Whoa – Bike Thief Sentenced to 12 Years for Crimes in Arlington County

Thanks to a reader for sending. From the Arlington Sun Gazette:

“Cullen on Oct. 18 was sentenced to 12 years in state prison after pleading guilty to eight counts of grand larceny with the intent to sell, and one count of burglarious tools, following his arrest on charges of stealing bicycles in the county.”

62 Comment

  • “burglarious” – what a great word!

    • Agreed. I guess “burglarious tools” must be some kind of legal terminology, but it still made me smile.
      I also think “The Burglarious Tools” would be a good self-deprecating band name.

    • I imagine that “burglarious” is what the Hamburgler says to his surfer friends:
      “Like, that is TOTALLY BURGLARIOUS, dude!”

  • That’s absurd and a MASSIVE waste of taxpayer money. Then again, prisons and the court system are a BIG business in Virginia and their entire criminal justice system is needlessly & excessively punitive.

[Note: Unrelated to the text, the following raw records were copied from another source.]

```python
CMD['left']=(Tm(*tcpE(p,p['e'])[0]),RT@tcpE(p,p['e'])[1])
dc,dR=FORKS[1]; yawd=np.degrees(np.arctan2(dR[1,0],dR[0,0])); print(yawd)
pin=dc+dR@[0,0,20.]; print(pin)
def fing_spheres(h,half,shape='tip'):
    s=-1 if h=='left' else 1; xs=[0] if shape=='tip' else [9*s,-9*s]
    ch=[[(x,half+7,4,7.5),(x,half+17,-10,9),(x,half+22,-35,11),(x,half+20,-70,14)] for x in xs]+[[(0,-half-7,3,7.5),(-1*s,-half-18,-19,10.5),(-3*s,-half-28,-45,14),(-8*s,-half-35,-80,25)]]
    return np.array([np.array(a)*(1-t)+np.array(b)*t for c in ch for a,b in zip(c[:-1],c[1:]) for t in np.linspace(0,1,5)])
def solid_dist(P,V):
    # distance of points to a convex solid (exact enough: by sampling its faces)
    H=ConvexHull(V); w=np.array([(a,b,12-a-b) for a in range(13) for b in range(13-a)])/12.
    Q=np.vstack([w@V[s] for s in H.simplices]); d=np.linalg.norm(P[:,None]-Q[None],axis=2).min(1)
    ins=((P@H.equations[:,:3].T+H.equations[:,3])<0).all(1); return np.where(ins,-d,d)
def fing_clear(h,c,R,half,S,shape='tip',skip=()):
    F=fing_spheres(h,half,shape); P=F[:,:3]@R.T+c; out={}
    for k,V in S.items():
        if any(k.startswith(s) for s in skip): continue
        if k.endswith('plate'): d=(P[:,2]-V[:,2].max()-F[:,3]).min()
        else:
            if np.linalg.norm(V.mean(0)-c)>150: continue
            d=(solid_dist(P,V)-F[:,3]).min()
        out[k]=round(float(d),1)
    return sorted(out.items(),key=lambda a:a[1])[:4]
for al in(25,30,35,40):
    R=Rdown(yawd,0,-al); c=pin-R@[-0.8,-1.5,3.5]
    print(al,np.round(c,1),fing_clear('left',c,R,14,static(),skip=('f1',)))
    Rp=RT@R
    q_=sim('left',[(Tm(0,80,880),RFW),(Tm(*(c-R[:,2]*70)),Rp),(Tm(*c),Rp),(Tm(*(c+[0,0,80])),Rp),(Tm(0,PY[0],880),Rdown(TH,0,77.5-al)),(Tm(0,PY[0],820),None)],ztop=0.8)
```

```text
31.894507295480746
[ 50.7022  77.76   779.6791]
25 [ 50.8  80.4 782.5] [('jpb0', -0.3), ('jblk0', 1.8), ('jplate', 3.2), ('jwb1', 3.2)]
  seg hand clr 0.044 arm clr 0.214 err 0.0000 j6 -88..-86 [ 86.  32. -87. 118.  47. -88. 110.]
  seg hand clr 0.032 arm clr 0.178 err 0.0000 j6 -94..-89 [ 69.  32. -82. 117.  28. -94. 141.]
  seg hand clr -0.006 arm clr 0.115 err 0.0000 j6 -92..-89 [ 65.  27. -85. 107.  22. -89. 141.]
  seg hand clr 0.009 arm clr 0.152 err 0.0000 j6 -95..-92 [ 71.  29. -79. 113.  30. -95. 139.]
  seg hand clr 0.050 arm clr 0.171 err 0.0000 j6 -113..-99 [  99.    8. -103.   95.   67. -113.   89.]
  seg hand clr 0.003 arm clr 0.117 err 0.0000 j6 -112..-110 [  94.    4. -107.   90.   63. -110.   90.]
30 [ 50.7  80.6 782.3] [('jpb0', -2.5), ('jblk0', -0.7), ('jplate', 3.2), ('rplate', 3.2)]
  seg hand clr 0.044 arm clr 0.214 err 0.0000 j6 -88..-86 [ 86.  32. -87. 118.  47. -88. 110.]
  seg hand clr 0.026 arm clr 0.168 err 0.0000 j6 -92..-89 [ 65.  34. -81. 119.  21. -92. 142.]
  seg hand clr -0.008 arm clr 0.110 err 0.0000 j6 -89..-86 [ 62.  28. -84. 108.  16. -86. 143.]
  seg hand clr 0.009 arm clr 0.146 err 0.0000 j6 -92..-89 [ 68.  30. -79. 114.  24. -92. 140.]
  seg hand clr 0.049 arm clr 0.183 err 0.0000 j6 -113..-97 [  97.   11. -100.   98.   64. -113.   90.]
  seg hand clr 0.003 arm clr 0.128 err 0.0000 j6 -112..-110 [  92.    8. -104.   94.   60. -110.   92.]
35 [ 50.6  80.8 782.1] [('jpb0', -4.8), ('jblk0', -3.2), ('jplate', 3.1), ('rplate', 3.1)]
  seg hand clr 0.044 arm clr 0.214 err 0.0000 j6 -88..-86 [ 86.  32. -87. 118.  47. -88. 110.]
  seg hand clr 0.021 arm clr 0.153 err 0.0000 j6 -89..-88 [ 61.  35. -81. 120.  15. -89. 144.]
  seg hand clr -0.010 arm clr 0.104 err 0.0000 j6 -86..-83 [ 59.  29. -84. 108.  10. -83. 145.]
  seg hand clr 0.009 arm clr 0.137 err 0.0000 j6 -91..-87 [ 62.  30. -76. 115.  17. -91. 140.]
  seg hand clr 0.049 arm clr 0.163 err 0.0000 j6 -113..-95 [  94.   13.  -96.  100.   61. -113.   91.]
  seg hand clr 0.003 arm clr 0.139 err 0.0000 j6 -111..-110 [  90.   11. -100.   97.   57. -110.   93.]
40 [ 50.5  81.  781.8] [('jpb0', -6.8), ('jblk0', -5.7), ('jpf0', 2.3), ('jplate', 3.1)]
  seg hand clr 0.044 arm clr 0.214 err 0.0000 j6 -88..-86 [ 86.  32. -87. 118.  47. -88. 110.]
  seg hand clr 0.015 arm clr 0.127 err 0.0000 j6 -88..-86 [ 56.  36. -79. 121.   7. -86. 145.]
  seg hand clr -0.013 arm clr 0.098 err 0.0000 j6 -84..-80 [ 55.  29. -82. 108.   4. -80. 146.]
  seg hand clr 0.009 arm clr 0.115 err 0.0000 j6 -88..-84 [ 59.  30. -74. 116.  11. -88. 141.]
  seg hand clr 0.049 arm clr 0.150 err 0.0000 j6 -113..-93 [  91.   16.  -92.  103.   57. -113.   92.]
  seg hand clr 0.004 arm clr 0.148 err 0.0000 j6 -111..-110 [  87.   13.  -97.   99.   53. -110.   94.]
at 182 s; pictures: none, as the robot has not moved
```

    • Compare the crime rates of the two jurisdictions. I’d say this is a pretty good use of taxpayer money.

      • The two jurisdictions being DC and Virginia. I’ll let you speculate how long would this guy spend in jail if he were caught in DC.

      • You really think 12 years is an appropriate amount of time for a homeless man to spend in jail for stealing some bikes? Virginia taxpayers are on the hook for $300K that it will cost to imprison this man for 12 years for probably $2500 worth of stolen property.
        Does that seem like a prudent use of taxpayer money?

        • How much damage would he do to society over the next 12 years? And how much are we already providing in services? Jail sounds about right to me.

          • “We’re” probably providing ZERO in the way of services. Unfortunately, for many, when it comes to services — including health care — they get more in jail than they could possibly get when they’re on the streets. It’s a pretty classic conundrum — how many people might avoid jail — if they had the services and resources that could provide them with better options.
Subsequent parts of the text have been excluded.